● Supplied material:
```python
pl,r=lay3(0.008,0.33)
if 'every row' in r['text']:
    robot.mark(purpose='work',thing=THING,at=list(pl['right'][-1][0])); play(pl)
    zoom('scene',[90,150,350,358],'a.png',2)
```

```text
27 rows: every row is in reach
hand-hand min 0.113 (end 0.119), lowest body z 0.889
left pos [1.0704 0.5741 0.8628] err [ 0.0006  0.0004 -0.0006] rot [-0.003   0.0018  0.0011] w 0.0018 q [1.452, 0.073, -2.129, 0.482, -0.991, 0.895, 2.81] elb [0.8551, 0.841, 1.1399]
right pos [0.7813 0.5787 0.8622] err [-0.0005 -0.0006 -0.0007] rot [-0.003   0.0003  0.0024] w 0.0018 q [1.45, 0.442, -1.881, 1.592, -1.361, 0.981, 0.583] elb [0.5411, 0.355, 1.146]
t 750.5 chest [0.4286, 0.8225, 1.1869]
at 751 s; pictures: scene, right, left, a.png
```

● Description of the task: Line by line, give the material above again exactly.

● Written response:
```python
pl,r=lay3(0.008,0.33)
if 'every row' in r['text']:
    robot.mark(purpose='work',thing=THING,at=list(pl['right'][-1][0])); play(pl)
    zoom('scene',[90,150,350,358],'a.png',2)
```

```text
27 rows: every row is in reach
hand-hand min 0.113 (end 0.119), lowest body z 0.889
left pos [1.0704 0.5741 0.8628] err [ 0.0006  0.0004 -0.0006] rot [-0.003   0.0018  0.0011] w 0.0018 q [1.452, 0.073, -2.129, 0.482, -0.991, 0.895, 2.81] elb [0.8551, 0.841, 1.1399]
right pos [0.7813 0.5787 0.8622] err [-0.0005 -0.0006 -0.0007] rot [-0.003   0.0003  0.0024] w 0.0018 q [1.45, 0.442, -1.881, 1.592, -1.361, 0.981, 0.583] elb [0.5411, 0.355, 1.146]
t 750.5 chest [0.4286, 0.8225, 1.1869]
at 751 s; pictures: scene, right, left, a.png
```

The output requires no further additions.